Note! This game has been remade by Nightdive and it’s awesome. This “reprinted” epistle here refers to the original game from 1994.
My first experience with this landmark piece of software was when I received the demo for it off the CD on the cover a gaming magazine. It was about 2pm or so on a Saturday afternoon. I didn’t pull myself away from the 486 DX2 I owned until late night; like 10 or 11pm.
The demo only included one level, quite logically Level One. That was enough, trust me. I went out and bought the full version pretty much ASAP after that.
System Shock 1 is a 3D space adventure/RPG. I believe it uses the same “engine” from the Underworld games, though I could be wrong. It has true room over room 3D like the Underworlds and objects thrown into it generally behave as they would in the real world. Let me qualify “space adventure/RPG” a little.
It’s set in space, yes, but on a space station. The game never leaves the confines of Citadel Station where you wake up from a medically induced coma. You see, you’re a bad guy cracker that’s been caught by the mega-company Trioptimum for a break-in on their network. As a deal, you compromise an AI known as SHODAN in exchange for a military grade implant in your head. A fair deal?
SHODAN thinks so. He/she/it has become self-aware and is enjoying every moment of it. Trouble is, SHODAN is enjoying things at the expense of us puny humans.
Keeping in character with a mad AI, SHODAN wants to rule the Universe. It’s up you to thwart this dastardly ambition. You awake from your coma with virtually no idea of what has happened or what’s going on. As you make your way around the clinical confines of the medical bay, you begin to understand that something horrible has happened.

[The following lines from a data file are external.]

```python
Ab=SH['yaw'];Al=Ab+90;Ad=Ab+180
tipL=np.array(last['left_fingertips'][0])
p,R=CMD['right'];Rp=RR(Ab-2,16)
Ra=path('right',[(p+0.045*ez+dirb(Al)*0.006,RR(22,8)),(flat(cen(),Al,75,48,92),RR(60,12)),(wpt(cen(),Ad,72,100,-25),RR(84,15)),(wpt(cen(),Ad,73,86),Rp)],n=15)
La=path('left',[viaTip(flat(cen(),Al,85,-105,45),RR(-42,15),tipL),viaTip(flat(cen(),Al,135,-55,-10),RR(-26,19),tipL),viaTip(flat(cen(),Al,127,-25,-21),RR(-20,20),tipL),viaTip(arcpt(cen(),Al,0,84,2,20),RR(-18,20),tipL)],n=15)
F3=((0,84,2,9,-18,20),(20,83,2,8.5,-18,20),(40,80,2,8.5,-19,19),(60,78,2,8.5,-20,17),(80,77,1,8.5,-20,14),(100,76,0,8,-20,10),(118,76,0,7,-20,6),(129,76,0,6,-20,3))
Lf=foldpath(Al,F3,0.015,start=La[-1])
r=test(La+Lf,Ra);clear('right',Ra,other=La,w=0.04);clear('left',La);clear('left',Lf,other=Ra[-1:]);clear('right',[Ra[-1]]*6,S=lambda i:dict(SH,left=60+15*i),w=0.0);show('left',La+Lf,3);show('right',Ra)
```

For a game of 1994 vintage, the graphics are fairly crisp. Back then, you needed a high end system to play the game with all settings at maximum. Nowadays, a Pentium 2 300 could possibly be too fast for it. Regardless, the graphics are fitting to the world of Citadel Station; a place of steel and functionality. The game can be played at several difficulty settings, one imposes a time limit upon you which really sets things off to an urgent tone; another setting strips the game of plot settings and turns it into a sophisticated first person shooter.
If you play the game at recommended settings, it’s going to take the average gamer 40-50 hours to complete. Like the Underworlds, the game is fairly non-linear and mostly event driven. It has it fair share of puzzles and tricks too, some of which will induce serious head-scratching.
Throughout the game are recorded emails and bulletins for you to read. Most of these fill you in on the events shortly before SHODAN went nuts, some give hints and clues to caches of weapons, or codes to doors etc. A lot of the emails poignantly portray the sense of doom that must’ve enveloped the station personnel as SHODAN went about its horrific business.
It’s exceedingly creepy in places too. Cyborgs and mutants appear from around the corner, or SHODAN’s disembodied voice interrupts your musing. I mentioned the Underworlds. It’s a lot like UW1; it has 8 levels and you progress from level to level learning what’s going on and the best ways to defeat SHODAN.
Along the way, you have a horde of cyborgs, droids and other nasties hunting you down. Security cameras keep you on your toes most of the time. There’s few safe places to hide in this game. An amusing thing is the elevator music; it sounds very much like Manilow’s Girl From Ipanema. To leave the stark techno soundtrack of the game and get that when you enter an elevator is a riot.
This game sold fairly well. Urban legend has it that it sold very poorly. It didn’t. It just didn’t sell anywhere near enough it should’ve for a game this revolutionary and engaging. Alas, Looking Glass, the developers, had problems like this with their games throughout their career. Bankruptcy claimed them a few years ago.